Becket

- Otherwise known as me finding another cool thing. It's from Becket (a play by Jean Anouilh if you didn't know), and I recommend that everyone read it - along with Antigone, and hell, might as well read all of his plays while you're at it. I haven't, but I aim to.

Anyway, this is a quote from Becket in the original French - if you don't speak or read it, I'll put up the quote from the English translation. I read it in English first, and it was in English that I fell in love with Jean Anouilh's plays for their themes and honesty - the way they spoke to the bottom of my soul - but now that I've been reading it in French I realise just how much the translation's lost.

BECKET: A vingt ans, avant d'avoir perdu ses dents et pris cet âge indéfinissable du peuple, celui-là a peut-être été beau. Il a peut-être une nuit d'amour, une minute où il a été roi lui aussi, oubliant sa peur.

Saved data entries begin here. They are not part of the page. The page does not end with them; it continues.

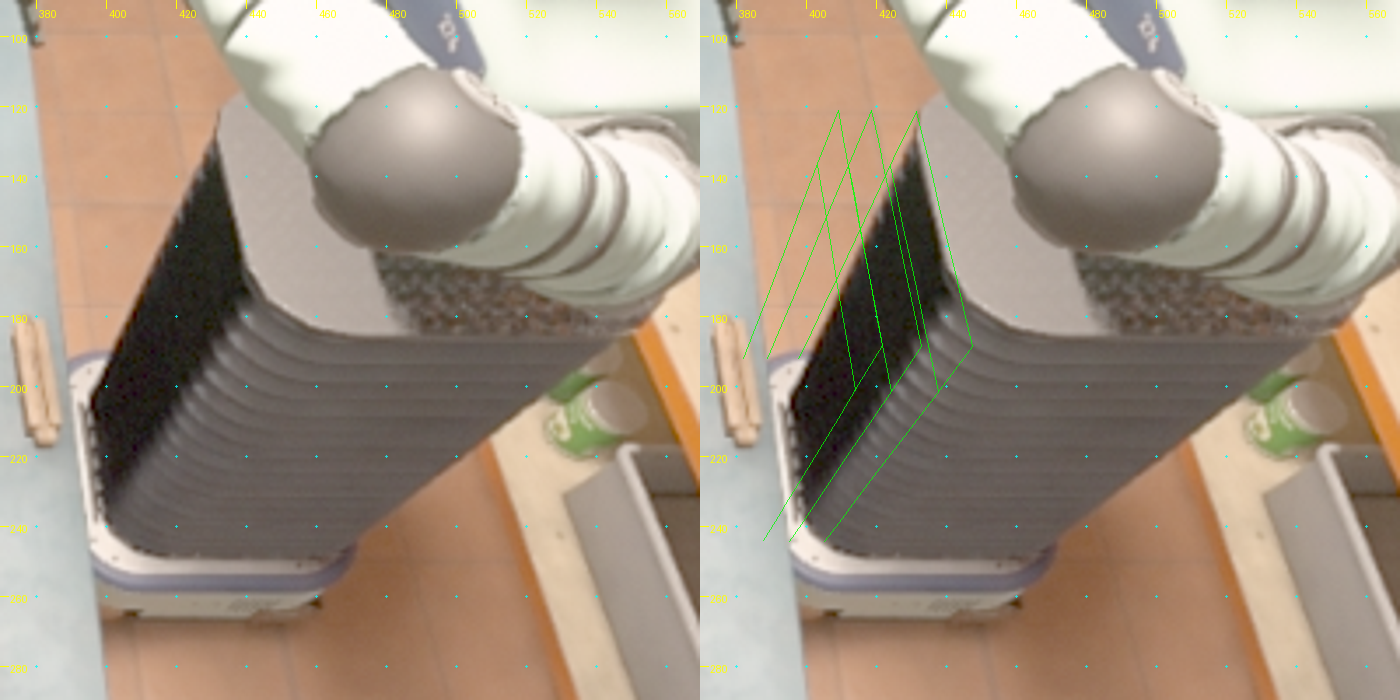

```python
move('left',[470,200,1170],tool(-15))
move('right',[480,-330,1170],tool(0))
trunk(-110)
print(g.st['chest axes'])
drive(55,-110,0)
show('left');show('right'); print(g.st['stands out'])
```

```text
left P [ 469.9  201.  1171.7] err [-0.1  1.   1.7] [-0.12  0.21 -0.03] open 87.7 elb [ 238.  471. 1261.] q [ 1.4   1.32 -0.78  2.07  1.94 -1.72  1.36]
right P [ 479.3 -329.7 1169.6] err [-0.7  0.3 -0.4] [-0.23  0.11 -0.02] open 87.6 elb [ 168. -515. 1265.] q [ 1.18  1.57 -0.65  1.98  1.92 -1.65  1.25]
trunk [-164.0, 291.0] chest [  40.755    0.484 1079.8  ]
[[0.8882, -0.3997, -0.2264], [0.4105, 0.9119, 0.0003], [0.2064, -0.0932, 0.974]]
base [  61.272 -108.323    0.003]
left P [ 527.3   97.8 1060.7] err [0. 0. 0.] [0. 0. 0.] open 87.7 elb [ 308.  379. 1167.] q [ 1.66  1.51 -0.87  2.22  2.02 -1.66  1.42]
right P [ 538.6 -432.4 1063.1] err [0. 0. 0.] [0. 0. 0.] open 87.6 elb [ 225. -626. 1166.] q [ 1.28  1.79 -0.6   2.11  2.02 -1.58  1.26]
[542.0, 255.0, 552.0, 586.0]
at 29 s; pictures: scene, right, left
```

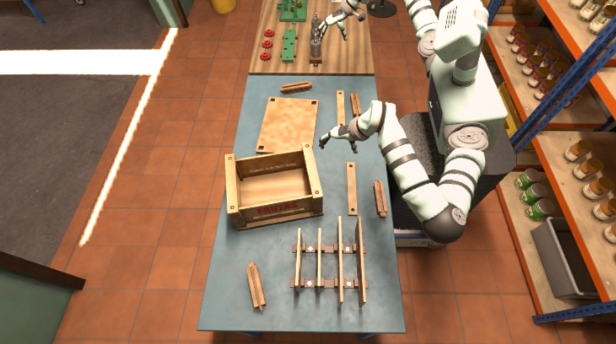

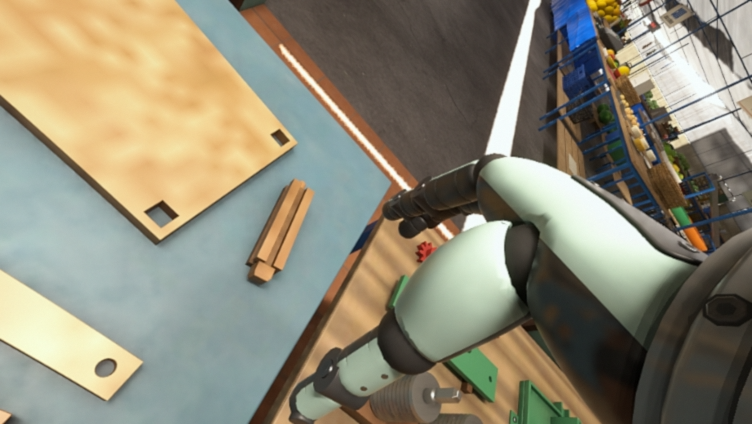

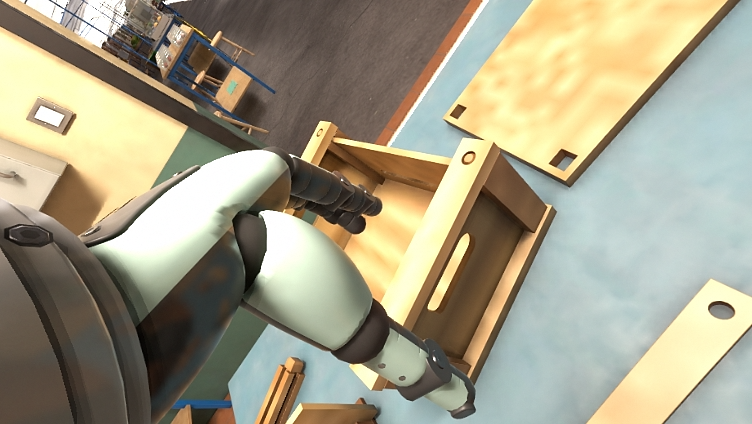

(It's better if you know what happened right before - the themes of kingship and fear were brought up then. The quote makes more sense in context.)

English translation:
BECKET: At twenty, before he lost his age and took on that indeterminate age the common people have, that man may have been handsome. He may have had one night of love, one minute too when he was a King, and shed his fear.

And, well...in the French it's far more poetic, to me at least. That's what I liked about Anouilh - his trick for capturing me with an honesty no-one else wants to show.